One of my favorite parts of the book is the scene in the church, where the doctor's wife, the only person in the entire city who could still see, looks up from fainting, and sees that the saints, both sculpture and painting, are all blind. As in blindfolded (in case of the statues) and eyes painted over with white paint (for the paintings). It's symbolism in the most literal of terms, and still, still, I love it, love the hopelessness it depicts, love the reality and non-reality it presents, love the way the scene was told in the book:

She raised her head to the slender pillars, to the highest vaults, to confirm the security and stability of her blood circulation, then she said, I am feeling fine, but at that very moment she thought she had gone mad or that the lifting of the vertigo had given her hallucinations, it could not be true what her eyes revealed, that man nailed to the cross with a white bandage covering his eyes, and next to him a woman, her heart pierced by seven swords and her eyes also covered with a white bandage, and it was not only that man and that woman who were in that condition, all the images in the church had their eyes covered, statues with a white cloth tied around the head, paintings with a thick brushstroke of white paint, and there was a woman teaching her daughter how to read and both had their eyes covered, and a man with an open book on which a little child was sitting, and both had their eyes covered, and another man, his body spiked with arrows and he had his eyes covered, and a man with wounds on his hands and feet and his chest, and he had his eyes covered, and another man with a lion, and both had their eyes covered, and another man with a lamb, and both had their eyes covered, and another man with an eagle, and both had their eyes covered, and another man with a spear standing over a fallen man with horns and cloven feet, and both had their eyes covered, and another man carrying a set of scales, and he had his eyes covered, and an old bald man holding a white lily, and he had his eyes covered, and another old man leaning on an unsheathed sword, and he had his eyes covered, and a woman with a dove, and both had their eyes covered, and a man with two ravens, and all three had their eyes covered, there was only one woman who did not have her eyes covered, because she carried her gouged-out eyes on a silver tray. (pp.316-317)
I did find myself pretty much detached from the overall story though. I mean, I read the lines, I understood how the characters feel, but somehow, it felt as if there's a wall separating me from their world. I'm not sure if it had something to do with the author's style of not giving them names--because you don't need names in a world where only the blind exists--or for some other reason I cannot quite explain.

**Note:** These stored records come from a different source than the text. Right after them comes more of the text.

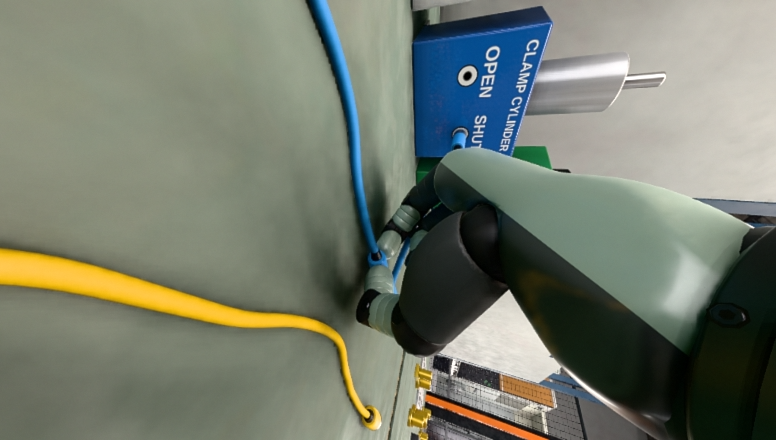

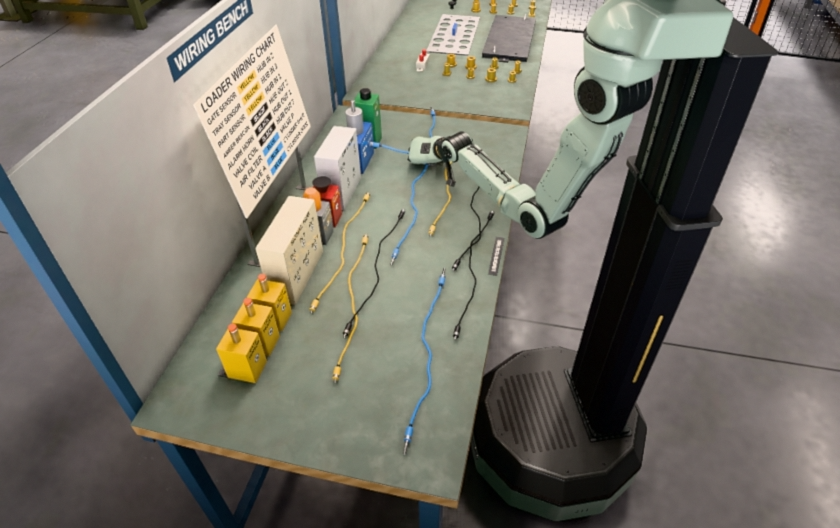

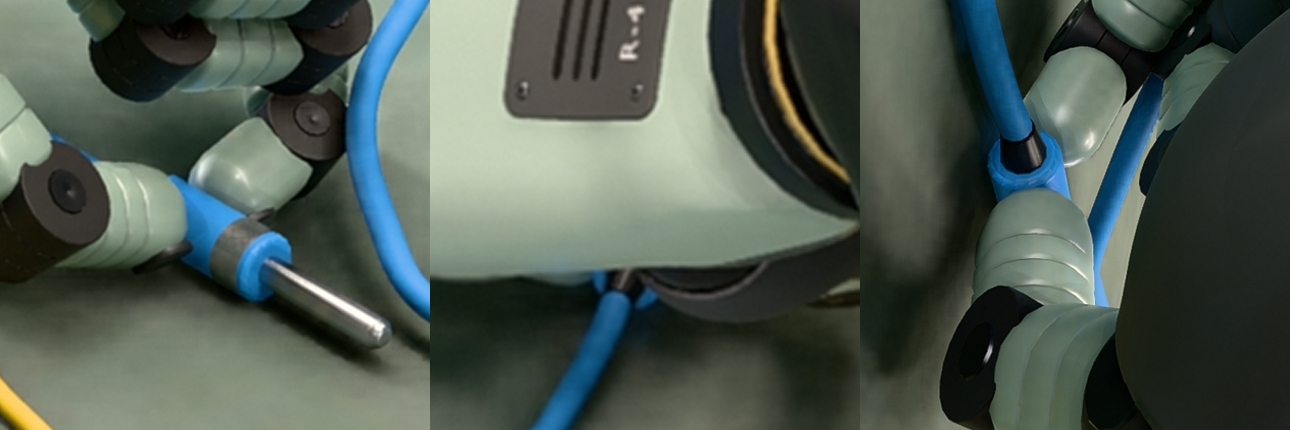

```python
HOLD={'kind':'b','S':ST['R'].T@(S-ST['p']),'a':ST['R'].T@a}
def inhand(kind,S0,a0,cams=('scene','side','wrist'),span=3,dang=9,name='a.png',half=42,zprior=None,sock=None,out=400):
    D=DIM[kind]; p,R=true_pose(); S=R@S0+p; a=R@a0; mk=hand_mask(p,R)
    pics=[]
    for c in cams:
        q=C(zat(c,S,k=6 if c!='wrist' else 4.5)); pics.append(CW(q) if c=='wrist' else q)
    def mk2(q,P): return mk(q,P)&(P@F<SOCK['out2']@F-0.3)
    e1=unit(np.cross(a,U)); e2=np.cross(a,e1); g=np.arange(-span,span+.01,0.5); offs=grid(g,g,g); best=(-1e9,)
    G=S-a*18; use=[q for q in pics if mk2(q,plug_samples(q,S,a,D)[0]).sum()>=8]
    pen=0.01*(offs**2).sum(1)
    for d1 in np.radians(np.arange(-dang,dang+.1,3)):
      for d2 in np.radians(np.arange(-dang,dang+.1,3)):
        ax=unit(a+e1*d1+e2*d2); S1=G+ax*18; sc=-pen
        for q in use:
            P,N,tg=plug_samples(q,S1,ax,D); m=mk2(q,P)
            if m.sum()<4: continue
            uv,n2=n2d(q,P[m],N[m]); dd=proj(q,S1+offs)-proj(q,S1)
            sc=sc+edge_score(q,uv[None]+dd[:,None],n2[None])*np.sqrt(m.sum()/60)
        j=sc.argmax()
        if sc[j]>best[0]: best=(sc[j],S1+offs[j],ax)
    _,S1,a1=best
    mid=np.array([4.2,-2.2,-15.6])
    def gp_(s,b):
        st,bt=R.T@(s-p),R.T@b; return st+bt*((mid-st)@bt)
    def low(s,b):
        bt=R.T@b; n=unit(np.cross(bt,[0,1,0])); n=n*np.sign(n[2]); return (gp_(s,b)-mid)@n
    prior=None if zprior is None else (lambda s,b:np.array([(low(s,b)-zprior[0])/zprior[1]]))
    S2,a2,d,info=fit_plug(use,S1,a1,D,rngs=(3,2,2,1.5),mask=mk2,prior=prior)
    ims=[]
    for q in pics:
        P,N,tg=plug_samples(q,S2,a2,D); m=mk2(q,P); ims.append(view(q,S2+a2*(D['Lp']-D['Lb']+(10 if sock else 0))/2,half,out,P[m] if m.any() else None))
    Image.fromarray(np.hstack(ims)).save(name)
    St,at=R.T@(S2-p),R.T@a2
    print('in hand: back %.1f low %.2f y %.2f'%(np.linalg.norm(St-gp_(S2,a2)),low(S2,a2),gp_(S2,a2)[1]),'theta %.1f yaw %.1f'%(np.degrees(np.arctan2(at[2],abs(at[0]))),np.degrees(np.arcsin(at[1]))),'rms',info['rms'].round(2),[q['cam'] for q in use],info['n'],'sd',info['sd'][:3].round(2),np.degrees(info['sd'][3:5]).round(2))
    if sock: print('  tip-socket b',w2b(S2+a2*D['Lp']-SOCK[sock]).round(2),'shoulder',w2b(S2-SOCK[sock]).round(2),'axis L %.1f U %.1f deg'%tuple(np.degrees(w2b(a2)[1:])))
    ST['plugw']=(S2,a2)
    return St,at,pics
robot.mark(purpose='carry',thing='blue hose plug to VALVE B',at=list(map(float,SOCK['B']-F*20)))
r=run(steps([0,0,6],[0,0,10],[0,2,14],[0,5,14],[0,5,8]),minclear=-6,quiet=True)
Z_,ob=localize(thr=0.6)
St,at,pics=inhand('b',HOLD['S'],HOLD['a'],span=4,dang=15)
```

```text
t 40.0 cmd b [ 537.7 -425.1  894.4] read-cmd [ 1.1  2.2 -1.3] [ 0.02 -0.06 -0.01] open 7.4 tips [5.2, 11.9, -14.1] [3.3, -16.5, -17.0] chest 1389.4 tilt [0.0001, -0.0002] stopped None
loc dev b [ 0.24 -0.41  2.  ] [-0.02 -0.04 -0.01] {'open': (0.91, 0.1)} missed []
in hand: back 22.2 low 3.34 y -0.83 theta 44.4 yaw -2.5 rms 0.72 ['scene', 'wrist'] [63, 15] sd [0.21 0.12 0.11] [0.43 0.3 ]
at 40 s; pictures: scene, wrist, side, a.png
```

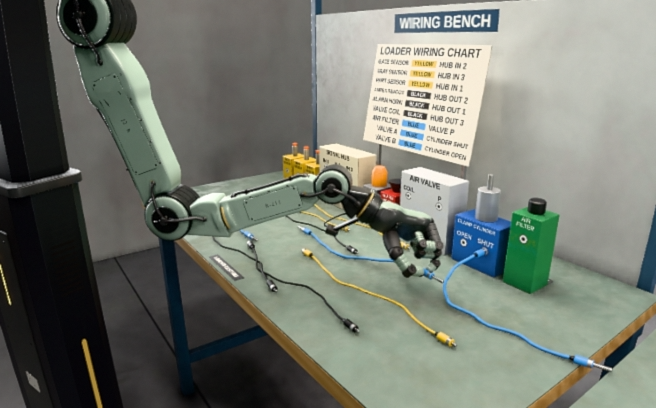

Oh don't get me wrong. When I say I feel detached, it doesn't mean I don't sympathize with the characters, it just means I'm having a hard time empathizing with them. Even when the doctor's wife fainted from seeing the mass grave in the supermarket basement. Even when the first man hid under the blankets when his wife left with the other women to give turn themselves to the hoodlums in the third ward.

Still, I'm glad I finished the book. It's a tough read, all right, but worth it. It made me think of things, deep things, that I'd rather not discuss here so as not to sound weirder than I already do. Blindness sort of forces one to be on the philosophical/theological side of things for a bit, and if not, at least to reflect on certain things that people might not normally reflect on.

I just realized most of what I said didn't make sense, but maybe it's because I'm still reeling from the aftereffect of the novel. Maybe I can write something half-coherent next time, when my thoughts aren't so jumbled, my feelings aren't so messed up, and my understanding of what's right and what's wrong isn't so over the edge.

(Oh, and I just have to say this: MARK RUFFALO IS LOVE. Him, and Yusuke Iseya. If you don't want to read a 326-page book, just watch the movie. Seriously, watch it. I did not, could not, talk about the movie yet, because my brain is still trying not to explode from the awesomesauceness that is Mark Ruffalo and Yusuke Iseya.

Potch, I HAVE A COPY OF THE MOVIE. WATCH IT, FOR THE LOVE OF EVERYTHING GOOD AND PROPER IN THE UNIVERSE, WATCH THE FILM!!!)